Federal law regarding the subrogation rights of ERISA-based plans favors the plan's right to full recovery of any amounts forwarded to cover a claimant's medical expenses or disability benefits. Any attempt to apply state law in this area subjects plans to multiple and different regulations. A plan's exposure to a multiplicity of state regulations reduces its ability to calculate costs and plan for the future. The purpose of ERISA's expansive preemption clause is to promote uniformity in the area of employee benefit plans. Uniformity brings with it efficiency, the ability to calculate costs and the ability to plan for the future. This Court rejects the Plaintiffs request to apply Ind.Code 34-4-33-12 as federal common law. Applying state law as federal common law would only undercut ERISA's goals for uniformity. The Plaintiffs are not entitled to reduce the amount owed to the Plan under the subrogation clause by the percentage of the Plaintiffs' comparative negligence.
The Plaintiffs are entitled to a credit for their attorney's fees. If the Plaintiffs had not engaged an attorney in the underlying settlement, the Plan would not have any recovery over which to exercise its subrogation rights. It is only fair that the Plan pay its fair share for the Plaintiffs recovery on its behalf. Therefore, the Plaintiffs are entitled to reduce the amount they owe under the Plan's subrogation clause by one-third plus a proportionate amount of the litigation expenses.
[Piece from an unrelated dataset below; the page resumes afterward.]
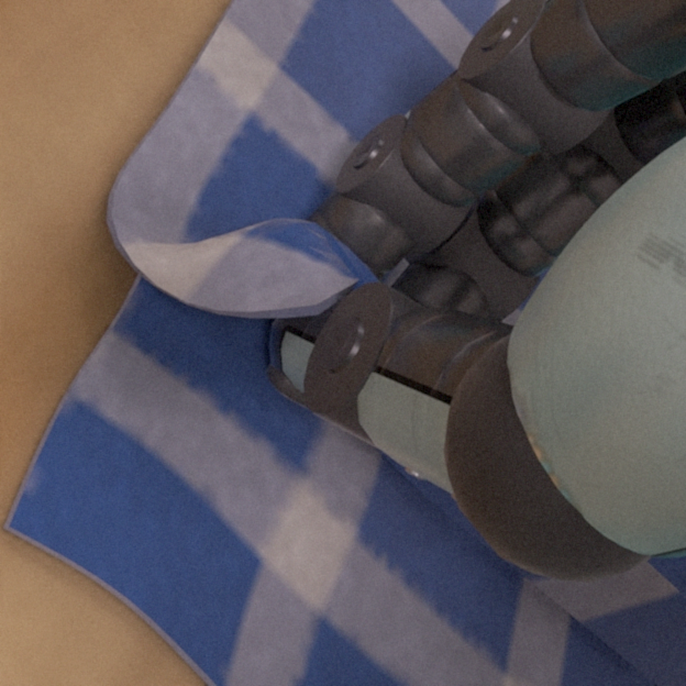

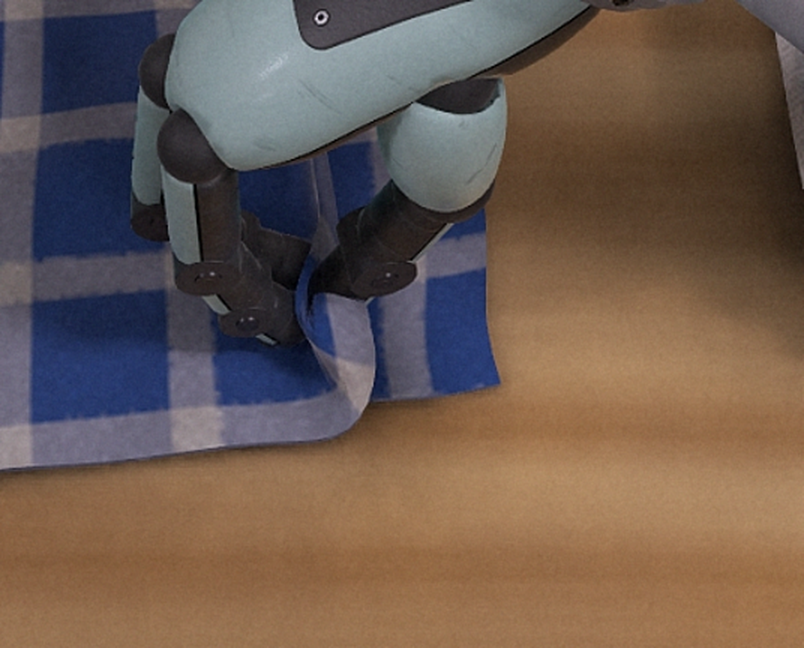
For the foregoing reasons, the Court hereby GRANTS the Defendant's Motion for Summary Judgment in part and GRANTS the Plaintiffs Motion for Summary Judgment in part. The Defendant's Motion to Strike Portions of the Affidavit of L. Charles Lukmann, III is MOOT. The Plaintiff is ordered to pay Defendant the sum of $11,523.31.
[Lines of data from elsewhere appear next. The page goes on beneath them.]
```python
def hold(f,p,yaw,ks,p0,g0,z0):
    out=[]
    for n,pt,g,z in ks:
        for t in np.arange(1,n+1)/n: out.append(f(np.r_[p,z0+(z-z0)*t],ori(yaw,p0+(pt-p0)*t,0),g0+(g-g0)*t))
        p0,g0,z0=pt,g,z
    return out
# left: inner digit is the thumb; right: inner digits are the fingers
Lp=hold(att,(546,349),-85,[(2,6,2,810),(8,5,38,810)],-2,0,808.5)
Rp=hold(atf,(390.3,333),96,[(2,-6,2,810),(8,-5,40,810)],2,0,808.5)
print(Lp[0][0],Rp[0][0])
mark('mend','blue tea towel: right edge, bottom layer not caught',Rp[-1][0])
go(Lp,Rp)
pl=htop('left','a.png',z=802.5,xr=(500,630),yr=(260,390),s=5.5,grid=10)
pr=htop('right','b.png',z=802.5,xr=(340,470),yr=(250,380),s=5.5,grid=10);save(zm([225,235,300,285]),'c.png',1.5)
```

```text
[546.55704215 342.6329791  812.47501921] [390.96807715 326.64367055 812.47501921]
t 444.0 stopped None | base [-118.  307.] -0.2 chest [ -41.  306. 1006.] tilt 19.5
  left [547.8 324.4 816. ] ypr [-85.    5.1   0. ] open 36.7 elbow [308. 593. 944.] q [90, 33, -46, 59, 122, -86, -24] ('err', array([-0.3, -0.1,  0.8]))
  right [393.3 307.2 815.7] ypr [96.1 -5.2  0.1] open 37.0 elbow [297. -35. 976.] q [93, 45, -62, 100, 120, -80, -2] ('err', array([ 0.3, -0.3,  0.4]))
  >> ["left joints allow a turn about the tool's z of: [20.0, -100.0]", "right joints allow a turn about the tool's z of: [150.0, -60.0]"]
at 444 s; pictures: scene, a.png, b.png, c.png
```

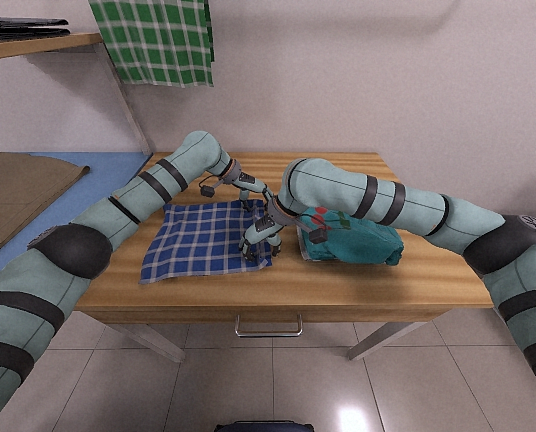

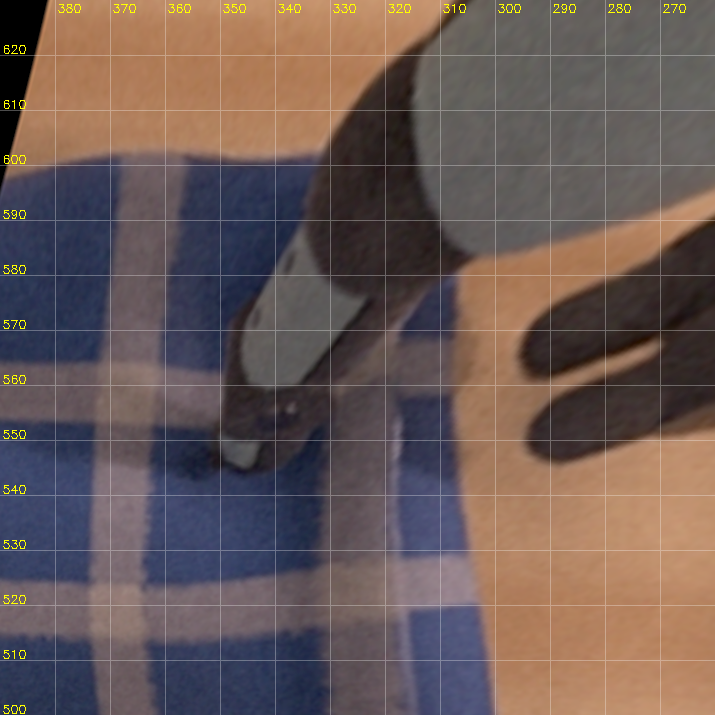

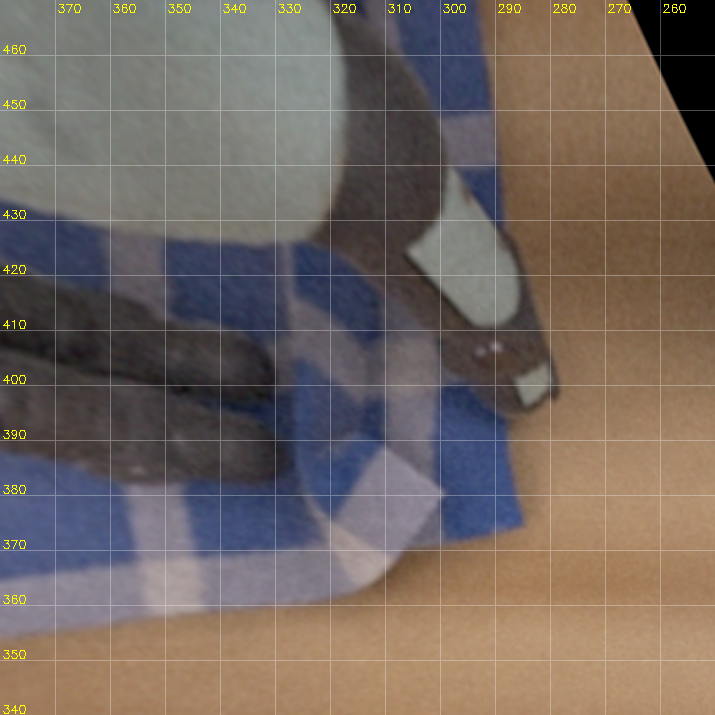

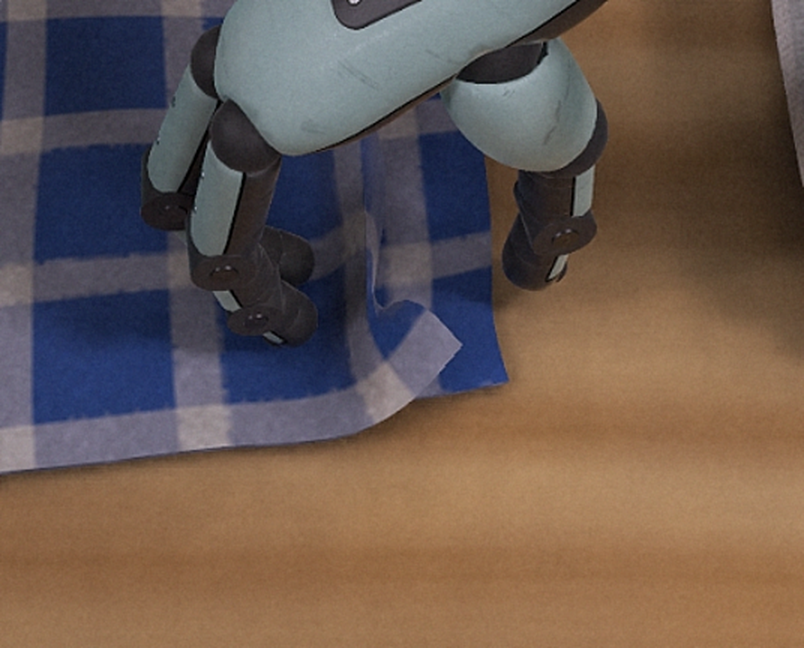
 ERISA's preemption clause reads in full: "Except as provided in subsection (b) of this section [the saving clause], the provisions of this subchapter and subchapter III of this chapter shall supersede any and all State laws insofar as they may now or hereafter relate to any employee benefit plan." 29 U.S.C. § 1144(a).
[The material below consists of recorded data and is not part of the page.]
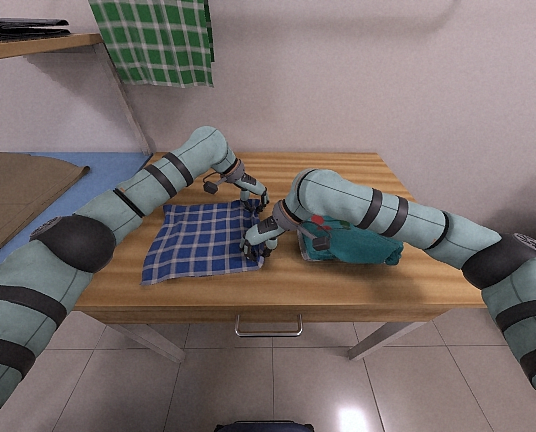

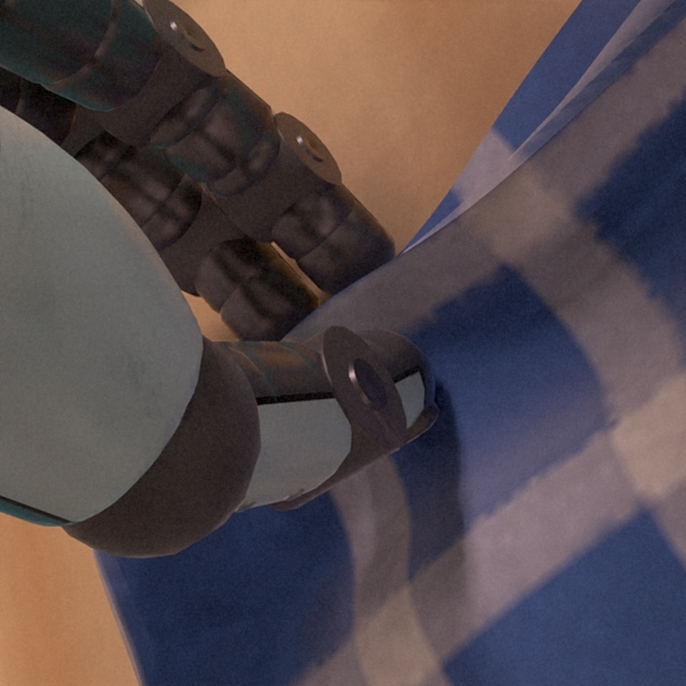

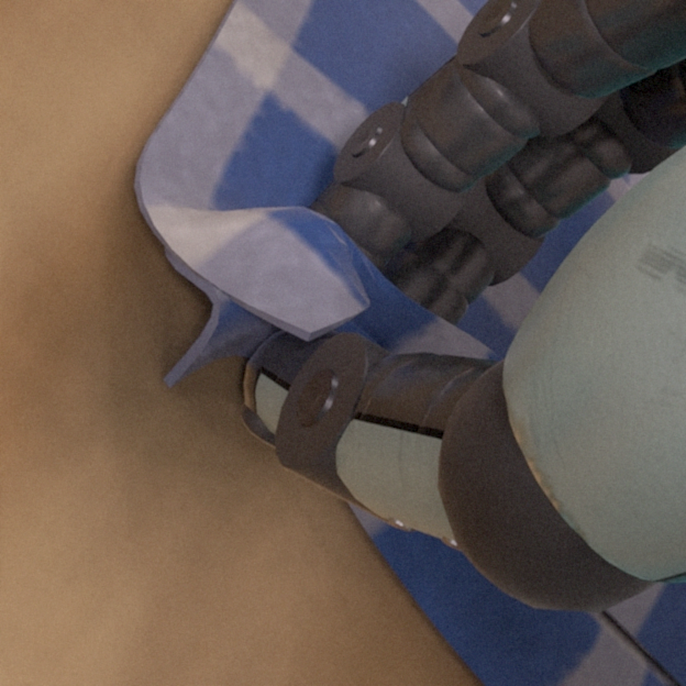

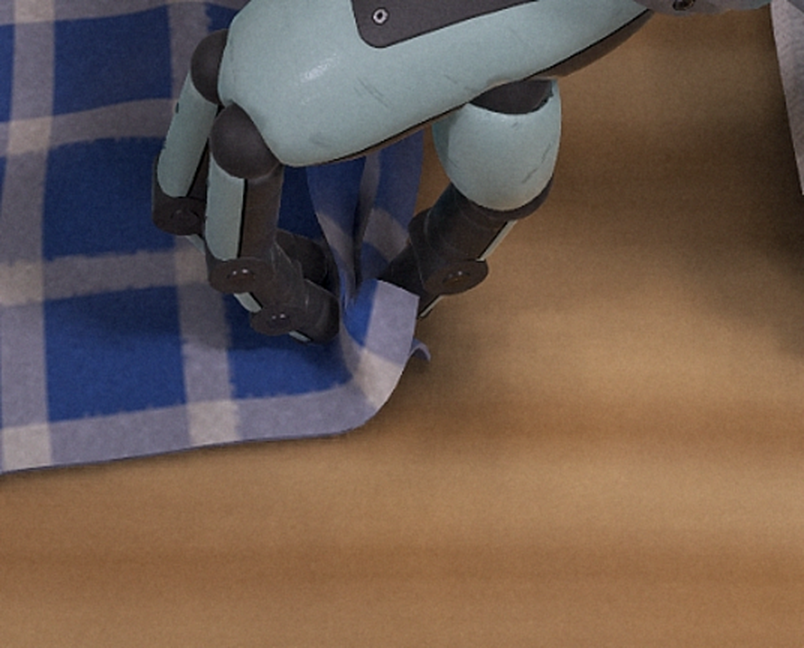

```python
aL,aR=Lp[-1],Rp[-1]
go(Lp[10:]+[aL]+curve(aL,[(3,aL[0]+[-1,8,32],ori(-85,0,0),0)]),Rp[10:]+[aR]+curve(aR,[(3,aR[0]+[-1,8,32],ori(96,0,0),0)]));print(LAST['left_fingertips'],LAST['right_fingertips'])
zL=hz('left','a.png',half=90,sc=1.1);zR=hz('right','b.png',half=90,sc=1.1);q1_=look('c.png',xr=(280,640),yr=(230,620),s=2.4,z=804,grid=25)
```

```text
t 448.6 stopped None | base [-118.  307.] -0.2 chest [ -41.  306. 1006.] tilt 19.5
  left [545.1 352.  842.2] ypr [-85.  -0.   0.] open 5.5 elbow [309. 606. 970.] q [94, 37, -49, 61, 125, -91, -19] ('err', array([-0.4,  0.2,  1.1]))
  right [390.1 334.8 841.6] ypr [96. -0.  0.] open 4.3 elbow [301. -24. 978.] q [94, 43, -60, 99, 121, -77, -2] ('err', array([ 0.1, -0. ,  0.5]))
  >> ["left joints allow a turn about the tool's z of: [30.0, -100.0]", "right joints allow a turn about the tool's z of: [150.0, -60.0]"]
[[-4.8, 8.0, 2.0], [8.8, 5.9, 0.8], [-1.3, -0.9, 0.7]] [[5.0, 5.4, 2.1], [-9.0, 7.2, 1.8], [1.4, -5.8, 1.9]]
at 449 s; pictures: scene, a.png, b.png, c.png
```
 The reason why ERISA preempts Ind. Code 34-4-33-12 is actually more complicated. 29 U.S.C. § 1144(a) preempts state laws which "relate to" any employee benefit plan. § 1144(b) (2) (A) excepts state laws which regulate insurance from being preempted. Since Ind.Code 34-4-33-12 is a state law which regulates insurance, it is "saved" from preemption under this provision. Finally, however, § 1144(b) (2) (B) supplies an exception to the exception. The "deemer clause," as it is commonly known, forbids states from "deeming" employee benefit plans to be insurance companies. In FMC Corp. v. Holliday, the Supreme Court held that self-funded employee benefit plans are exempt from state laws regulating insurance. FMC Corp., 498 U.S. at 61, 111 S. Ct. at 409, 112 L. Ed. 2d at 366.
 The arbitrary and capricious standard only applies if the plan gives the administrator discretion to construe its provisions. Firestone Tire & Rubber Co. v. Bruch, 489 U.S. 101, 115, 109 S. Ct. 948, 956, 103 L. Ed. 2d 80, 95 (1989).
 The district court's opinion in Cutting, 820 F. Supp. 1146, was affirmed by the Court of Appeals. See Cutting, 993 F.2d 1293. The decision of the Court of Appeals, however, did not address the issue of attorney's fees.
 Land did not even advance this claim at the district court level. See Land v. Chicago Truck Drivers, Helpers and Warehouse Workers Union, 1993 WL 153910 (N.D.Ill.1993) (unpublished opinion).
 The failure to address the attorney's fees issue is conspicuous because the district court addressed the issue in its opinion. See supra note 3.
 It is true that Ind.Code 34-4-33-12 states that "the party holding [the subrogation right] shall bear a pro rata share of the claimant's attorney's fees and litigation expenses." The Plaintiffs do not ask this court to apply the statute nor the case law interpreting the statue. Instead, the Plaintiffs rely on federal district court opinions which did not (and could not) rely on this statute for guidance.